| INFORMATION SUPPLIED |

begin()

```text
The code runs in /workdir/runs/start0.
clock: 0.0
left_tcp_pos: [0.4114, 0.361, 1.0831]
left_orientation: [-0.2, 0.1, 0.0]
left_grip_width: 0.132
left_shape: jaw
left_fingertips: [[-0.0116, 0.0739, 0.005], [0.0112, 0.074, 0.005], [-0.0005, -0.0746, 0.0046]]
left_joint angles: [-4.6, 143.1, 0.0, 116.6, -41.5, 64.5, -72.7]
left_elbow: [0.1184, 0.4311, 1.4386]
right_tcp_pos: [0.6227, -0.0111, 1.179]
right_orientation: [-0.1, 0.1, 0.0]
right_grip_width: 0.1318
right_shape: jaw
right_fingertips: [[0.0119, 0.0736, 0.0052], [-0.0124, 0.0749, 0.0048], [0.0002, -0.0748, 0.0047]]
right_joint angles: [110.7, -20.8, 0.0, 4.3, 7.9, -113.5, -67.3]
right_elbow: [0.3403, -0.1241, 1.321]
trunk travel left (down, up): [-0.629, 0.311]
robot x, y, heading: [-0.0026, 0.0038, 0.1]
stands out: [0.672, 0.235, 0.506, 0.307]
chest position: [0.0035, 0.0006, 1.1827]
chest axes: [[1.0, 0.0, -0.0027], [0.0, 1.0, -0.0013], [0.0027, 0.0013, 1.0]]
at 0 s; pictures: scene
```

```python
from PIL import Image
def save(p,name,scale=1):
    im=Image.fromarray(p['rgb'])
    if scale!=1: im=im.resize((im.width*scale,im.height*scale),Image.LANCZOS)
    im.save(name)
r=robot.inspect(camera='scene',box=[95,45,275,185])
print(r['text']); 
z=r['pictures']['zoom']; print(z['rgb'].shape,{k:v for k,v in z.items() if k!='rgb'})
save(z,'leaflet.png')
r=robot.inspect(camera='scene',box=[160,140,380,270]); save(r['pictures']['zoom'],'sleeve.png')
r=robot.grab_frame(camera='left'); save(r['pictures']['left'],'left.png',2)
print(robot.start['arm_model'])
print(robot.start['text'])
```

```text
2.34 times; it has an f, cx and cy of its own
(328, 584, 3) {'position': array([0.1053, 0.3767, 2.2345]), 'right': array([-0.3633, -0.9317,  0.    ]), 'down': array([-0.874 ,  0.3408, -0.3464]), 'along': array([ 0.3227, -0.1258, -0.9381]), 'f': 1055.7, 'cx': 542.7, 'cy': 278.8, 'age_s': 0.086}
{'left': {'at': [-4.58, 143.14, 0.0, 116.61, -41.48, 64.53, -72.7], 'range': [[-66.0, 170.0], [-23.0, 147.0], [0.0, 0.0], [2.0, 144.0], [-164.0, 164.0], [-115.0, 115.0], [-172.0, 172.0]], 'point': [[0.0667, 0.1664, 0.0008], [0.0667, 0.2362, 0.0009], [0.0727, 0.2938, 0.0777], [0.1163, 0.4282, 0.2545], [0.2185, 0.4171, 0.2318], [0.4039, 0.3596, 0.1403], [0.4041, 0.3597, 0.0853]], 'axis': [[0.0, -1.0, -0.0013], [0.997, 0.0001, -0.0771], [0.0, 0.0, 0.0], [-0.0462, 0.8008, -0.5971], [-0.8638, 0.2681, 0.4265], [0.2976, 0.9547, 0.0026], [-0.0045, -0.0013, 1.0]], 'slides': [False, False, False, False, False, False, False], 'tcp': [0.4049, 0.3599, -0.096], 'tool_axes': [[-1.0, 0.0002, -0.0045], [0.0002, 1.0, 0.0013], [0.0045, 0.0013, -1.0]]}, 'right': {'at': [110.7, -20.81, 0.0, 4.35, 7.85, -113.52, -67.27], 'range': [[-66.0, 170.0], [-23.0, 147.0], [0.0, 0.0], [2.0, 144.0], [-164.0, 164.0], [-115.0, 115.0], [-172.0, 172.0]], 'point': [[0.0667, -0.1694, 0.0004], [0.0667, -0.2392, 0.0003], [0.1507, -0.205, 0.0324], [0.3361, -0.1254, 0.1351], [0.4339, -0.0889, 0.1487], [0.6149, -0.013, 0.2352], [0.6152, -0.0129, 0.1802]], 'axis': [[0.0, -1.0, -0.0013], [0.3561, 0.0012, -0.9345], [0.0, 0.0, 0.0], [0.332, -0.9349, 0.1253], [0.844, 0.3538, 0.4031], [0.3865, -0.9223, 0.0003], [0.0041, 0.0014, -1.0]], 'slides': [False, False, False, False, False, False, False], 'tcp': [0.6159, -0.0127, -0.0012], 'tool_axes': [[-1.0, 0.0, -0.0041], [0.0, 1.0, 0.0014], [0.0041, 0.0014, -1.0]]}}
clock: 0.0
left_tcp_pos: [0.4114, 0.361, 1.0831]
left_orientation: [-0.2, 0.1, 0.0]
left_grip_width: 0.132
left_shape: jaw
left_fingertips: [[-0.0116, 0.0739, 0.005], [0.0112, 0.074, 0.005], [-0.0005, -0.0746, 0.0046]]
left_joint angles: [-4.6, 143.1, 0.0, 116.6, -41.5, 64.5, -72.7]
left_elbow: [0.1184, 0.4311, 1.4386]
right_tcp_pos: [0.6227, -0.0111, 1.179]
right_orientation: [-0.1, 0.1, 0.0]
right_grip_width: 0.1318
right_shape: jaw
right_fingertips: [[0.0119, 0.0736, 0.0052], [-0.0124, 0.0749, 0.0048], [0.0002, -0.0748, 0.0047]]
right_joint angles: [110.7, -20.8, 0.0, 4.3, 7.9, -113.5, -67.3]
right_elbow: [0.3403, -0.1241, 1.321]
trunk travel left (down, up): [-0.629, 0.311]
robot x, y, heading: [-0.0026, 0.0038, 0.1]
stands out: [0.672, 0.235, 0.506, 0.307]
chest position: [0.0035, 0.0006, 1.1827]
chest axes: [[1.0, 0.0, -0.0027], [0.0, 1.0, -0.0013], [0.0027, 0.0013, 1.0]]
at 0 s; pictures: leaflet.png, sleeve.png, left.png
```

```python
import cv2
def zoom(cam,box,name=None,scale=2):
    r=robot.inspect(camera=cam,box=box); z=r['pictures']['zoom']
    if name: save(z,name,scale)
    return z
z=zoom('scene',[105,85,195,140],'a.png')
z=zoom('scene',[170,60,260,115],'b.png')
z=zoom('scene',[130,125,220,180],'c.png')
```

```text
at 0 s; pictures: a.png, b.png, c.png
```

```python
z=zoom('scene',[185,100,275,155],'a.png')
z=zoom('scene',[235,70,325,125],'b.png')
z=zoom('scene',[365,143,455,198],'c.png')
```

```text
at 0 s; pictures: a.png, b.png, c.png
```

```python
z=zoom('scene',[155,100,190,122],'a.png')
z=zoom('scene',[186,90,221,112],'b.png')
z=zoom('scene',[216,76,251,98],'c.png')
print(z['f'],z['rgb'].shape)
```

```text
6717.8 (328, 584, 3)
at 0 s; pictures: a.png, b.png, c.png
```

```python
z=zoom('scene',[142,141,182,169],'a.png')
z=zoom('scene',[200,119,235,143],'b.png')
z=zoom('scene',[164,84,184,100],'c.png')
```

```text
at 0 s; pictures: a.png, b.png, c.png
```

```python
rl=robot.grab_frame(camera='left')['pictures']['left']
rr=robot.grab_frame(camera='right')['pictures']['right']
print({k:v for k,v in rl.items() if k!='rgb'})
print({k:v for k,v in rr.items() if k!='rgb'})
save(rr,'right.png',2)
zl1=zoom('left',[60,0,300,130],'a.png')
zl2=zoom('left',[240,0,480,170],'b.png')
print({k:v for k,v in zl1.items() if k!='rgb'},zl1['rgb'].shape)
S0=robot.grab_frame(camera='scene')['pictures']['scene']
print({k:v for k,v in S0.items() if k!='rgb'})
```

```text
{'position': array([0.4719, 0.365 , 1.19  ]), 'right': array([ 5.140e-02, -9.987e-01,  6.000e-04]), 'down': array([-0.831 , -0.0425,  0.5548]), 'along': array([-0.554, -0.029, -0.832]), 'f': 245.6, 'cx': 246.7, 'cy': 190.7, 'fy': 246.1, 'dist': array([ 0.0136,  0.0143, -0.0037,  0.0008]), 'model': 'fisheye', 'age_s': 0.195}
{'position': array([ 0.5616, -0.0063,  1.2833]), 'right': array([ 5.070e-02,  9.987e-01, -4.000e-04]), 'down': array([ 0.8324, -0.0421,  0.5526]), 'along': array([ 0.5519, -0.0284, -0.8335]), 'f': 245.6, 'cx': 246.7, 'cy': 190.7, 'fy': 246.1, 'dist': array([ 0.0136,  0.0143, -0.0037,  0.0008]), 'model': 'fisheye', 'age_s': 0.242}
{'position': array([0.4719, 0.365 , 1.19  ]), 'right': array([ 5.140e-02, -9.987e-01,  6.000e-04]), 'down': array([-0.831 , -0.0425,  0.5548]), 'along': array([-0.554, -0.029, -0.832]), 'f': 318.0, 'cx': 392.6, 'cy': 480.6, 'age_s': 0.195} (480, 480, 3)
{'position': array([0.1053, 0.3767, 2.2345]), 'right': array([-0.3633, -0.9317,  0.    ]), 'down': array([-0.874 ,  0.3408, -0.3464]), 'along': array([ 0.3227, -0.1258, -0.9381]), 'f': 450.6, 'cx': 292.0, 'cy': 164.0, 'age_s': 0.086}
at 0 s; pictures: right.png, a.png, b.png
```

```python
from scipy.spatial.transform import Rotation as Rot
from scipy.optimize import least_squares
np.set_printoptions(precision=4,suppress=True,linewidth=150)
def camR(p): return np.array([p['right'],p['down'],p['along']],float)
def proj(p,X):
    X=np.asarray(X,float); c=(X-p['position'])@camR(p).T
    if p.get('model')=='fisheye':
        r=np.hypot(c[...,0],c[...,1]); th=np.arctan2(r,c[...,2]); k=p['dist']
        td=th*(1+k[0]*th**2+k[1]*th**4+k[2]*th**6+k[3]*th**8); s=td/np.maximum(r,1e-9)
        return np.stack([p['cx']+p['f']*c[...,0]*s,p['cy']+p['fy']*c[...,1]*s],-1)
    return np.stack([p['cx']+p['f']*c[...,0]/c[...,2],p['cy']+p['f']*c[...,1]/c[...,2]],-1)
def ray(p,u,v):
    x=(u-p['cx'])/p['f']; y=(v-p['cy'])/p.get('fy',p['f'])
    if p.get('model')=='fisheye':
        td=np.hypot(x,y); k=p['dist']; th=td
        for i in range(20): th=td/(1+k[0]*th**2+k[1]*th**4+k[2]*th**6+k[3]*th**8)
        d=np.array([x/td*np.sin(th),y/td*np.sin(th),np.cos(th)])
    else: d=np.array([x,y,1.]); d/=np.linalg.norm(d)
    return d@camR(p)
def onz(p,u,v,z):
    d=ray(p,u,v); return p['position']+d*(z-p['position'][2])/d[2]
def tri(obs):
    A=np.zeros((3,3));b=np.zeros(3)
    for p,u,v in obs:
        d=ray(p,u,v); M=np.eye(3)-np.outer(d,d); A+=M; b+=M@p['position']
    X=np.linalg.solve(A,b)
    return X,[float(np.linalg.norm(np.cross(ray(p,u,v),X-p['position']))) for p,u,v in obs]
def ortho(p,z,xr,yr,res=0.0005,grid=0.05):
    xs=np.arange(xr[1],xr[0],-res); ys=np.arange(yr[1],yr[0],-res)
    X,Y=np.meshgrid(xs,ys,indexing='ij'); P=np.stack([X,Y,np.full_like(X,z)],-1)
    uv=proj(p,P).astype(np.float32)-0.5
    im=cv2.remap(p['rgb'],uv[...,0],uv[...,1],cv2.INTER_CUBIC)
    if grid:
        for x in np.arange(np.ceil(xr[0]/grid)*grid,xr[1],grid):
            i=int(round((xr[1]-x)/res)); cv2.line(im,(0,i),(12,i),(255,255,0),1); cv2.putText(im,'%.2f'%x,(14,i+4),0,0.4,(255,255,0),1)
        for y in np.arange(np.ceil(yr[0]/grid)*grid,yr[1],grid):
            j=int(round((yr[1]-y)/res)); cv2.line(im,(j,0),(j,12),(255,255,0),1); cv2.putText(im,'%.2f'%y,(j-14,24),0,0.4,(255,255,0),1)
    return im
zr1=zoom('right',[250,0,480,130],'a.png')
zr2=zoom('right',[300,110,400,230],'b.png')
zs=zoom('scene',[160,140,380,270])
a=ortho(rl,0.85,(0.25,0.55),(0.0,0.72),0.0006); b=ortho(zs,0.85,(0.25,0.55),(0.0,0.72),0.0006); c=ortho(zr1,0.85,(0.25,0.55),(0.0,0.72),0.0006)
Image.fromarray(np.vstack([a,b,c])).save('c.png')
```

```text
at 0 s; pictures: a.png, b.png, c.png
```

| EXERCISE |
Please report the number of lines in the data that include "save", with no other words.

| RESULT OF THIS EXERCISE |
8